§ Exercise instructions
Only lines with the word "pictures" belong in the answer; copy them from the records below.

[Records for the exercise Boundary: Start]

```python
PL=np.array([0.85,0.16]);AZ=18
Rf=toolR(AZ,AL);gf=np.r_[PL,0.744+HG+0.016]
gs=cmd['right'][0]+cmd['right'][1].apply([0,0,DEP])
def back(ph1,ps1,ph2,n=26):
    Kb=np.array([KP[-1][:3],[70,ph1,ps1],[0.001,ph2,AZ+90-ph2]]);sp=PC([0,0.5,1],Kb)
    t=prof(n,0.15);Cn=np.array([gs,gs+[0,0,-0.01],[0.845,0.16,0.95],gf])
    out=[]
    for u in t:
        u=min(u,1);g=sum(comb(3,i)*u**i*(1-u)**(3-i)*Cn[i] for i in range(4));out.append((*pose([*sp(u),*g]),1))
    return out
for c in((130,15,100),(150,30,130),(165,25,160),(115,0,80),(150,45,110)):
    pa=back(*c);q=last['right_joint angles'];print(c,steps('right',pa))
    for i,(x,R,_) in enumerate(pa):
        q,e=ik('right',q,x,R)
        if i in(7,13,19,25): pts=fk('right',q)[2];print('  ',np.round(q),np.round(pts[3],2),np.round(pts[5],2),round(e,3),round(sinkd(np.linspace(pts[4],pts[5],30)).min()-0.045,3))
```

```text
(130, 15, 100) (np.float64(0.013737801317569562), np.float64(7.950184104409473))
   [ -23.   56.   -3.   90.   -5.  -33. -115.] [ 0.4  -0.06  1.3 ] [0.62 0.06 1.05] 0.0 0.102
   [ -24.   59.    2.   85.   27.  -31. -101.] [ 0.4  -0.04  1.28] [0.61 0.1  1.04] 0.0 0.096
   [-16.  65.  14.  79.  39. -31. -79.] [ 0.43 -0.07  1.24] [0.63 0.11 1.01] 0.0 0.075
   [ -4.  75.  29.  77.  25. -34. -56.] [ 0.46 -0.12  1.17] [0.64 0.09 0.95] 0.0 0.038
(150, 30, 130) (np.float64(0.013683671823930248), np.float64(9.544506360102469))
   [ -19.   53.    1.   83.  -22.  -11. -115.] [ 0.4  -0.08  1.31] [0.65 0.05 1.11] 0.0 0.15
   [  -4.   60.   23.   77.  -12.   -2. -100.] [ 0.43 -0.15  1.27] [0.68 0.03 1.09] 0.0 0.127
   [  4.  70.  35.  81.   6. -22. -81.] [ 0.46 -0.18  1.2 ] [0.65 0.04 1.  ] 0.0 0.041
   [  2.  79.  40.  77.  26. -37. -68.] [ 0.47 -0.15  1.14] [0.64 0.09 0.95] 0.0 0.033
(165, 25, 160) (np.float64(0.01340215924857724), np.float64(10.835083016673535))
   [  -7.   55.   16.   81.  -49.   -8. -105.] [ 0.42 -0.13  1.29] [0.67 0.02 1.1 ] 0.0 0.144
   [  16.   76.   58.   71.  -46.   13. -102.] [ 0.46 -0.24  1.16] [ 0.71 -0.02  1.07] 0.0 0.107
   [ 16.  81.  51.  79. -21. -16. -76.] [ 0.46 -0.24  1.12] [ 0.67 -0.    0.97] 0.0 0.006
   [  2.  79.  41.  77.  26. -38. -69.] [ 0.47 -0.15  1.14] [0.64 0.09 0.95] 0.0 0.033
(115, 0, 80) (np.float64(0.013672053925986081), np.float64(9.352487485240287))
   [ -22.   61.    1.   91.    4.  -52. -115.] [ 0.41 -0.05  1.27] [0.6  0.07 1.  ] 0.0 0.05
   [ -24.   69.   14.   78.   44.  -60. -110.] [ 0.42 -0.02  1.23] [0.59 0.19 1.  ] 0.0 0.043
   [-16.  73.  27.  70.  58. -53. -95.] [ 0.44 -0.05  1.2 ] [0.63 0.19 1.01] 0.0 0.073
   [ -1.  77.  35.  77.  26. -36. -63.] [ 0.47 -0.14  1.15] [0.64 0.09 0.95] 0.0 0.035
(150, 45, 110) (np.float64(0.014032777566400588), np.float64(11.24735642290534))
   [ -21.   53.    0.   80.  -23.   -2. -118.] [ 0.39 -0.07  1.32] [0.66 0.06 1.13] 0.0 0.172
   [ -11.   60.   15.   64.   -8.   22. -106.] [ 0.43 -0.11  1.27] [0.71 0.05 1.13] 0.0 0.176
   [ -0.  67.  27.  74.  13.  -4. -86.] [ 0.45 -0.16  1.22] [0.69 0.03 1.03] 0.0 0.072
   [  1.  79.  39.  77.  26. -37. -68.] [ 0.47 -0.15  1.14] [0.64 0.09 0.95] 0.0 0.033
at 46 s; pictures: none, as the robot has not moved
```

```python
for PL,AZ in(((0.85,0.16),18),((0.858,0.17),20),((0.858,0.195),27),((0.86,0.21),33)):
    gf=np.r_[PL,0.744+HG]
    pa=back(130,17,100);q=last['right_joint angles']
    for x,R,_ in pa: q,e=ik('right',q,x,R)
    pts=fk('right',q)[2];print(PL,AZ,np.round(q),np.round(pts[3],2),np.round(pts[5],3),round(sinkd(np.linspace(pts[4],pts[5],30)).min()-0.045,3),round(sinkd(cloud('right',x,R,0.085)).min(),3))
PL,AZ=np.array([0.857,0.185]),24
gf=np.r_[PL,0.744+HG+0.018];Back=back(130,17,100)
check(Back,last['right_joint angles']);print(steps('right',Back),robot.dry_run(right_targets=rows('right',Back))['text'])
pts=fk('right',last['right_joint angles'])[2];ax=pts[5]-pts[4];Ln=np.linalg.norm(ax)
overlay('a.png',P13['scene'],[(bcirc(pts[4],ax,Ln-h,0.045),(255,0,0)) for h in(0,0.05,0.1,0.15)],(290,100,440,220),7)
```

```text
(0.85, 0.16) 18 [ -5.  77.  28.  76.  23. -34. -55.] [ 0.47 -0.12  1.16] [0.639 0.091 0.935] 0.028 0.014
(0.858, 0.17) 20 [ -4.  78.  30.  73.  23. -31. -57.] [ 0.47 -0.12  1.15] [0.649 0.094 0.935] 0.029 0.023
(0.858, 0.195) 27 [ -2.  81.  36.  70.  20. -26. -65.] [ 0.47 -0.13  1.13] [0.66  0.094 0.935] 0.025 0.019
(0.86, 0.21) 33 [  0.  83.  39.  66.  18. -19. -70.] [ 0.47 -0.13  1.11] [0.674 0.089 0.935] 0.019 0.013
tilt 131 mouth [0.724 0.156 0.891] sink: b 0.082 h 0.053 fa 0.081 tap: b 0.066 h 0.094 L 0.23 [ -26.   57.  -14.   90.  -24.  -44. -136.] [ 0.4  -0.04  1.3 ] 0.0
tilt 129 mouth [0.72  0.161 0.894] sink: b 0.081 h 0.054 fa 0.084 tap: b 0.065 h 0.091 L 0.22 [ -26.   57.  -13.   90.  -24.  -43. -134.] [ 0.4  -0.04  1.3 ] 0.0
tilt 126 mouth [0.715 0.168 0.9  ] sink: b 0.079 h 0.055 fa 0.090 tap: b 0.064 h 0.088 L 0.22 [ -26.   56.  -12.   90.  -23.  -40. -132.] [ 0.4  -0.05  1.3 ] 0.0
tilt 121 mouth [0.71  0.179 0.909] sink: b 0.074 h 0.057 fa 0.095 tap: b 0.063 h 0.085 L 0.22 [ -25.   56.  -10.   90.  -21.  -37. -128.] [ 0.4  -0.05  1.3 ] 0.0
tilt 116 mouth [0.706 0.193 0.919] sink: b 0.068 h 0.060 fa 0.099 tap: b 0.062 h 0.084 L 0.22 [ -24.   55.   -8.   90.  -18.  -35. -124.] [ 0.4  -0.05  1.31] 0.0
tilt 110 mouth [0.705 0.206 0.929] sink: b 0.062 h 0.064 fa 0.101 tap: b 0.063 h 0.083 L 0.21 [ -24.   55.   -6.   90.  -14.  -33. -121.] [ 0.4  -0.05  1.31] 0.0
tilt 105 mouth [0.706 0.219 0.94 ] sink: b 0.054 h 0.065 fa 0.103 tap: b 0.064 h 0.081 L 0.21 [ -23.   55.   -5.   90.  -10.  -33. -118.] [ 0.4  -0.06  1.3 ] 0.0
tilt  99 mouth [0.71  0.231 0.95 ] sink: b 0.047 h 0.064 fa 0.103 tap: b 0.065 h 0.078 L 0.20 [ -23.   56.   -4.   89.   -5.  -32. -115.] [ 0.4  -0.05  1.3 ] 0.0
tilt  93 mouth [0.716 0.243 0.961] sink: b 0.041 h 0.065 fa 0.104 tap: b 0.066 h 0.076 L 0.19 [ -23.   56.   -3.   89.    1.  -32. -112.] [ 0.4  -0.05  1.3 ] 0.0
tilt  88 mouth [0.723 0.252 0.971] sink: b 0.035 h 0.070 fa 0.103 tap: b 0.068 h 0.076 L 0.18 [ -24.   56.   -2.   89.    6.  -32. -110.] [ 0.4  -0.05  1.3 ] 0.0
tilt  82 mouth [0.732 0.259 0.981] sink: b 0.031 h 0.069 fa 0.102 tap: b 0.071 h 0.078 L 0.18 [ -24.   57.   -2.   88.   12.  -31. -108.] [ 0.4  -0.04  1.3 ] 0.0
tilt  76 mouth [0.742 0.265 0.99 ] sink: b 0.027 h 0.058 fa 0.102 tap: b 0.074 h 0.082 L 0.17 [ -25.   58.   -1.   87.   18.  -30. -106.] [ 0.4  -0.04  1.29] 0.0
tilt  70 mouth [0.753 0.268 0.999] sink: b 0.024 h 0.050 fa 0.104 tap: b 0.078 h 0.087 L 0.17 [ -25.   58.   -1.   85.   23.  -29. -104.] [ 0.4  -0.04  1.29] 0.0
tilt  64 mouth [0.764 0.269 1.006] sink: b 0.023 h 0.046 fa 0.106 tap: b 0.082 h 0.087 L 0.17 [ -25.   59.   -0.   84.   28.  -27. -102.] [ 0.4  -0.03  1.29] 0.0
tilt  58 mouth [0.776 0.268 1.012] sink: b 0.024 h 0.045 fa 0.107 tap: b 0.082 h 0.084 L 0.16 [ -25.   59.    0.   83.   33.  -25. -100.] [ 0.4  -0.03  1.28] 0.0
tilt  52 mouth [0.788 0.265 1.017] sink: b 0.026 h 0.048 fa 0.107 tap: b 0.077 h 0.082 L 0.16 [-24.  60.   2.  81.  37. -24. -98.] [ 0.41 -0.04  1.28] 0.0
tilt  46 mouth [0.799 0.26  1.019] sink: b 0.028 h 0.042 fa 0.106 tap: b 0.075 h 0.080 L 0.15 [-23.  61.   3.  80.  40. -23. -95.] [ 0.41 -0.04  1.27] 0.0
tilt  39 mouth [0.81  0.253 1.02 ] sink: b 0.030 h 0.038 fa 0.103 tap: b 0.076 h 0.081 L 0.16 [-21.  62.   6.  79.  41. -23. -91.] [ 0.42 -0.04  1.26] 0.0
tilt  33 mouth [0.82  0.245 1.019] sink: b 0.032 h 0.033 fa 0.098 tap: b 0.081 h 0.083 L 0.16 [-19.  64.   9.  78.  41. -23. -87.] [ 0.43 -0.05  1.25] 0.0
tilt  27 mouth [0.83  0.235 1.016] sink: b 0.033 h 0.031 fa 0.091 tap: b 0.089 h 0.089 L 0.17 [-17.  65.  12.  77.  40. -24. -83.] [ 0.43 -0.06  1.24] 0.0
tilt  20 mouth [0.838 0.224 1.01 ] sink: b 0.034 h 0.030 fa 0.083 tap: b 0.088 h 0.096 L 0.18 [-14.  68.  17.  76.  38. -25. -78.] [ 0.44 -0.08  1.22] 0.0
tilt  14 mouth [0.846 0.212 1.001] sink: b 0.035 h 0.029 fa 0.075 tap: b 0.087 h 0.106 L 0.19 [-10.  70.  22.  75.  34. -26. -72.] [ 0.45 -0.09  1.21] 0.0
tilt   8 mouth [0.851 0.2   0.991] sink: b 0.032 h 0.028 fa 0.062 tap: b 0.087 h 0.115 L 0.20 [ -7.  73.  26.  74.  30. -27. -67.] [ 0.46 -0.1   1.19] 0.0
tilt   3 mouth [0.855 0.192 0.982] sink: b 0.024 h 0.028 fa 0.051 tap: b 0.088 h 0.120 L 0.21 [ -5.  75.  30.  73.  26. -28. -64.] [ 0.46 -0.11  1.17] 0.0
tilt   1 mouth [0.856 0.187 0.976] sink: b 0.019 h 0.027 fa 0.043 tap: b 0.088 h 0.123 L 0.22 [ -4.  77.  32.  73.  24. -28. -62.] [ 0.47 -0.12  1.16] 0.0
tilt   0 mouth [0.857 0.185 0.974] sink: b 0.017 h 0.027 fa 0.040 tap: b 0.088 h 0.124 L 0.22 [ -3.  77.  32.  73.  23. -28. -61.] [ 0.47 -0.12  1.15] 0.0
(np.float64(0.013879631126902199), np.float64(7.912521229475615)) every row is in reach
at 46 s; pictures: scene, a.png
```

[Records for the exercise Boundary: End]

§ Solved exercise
at 46 s; pictures: none, as the robot has not moved
at 46 s; pictures: scene, a.png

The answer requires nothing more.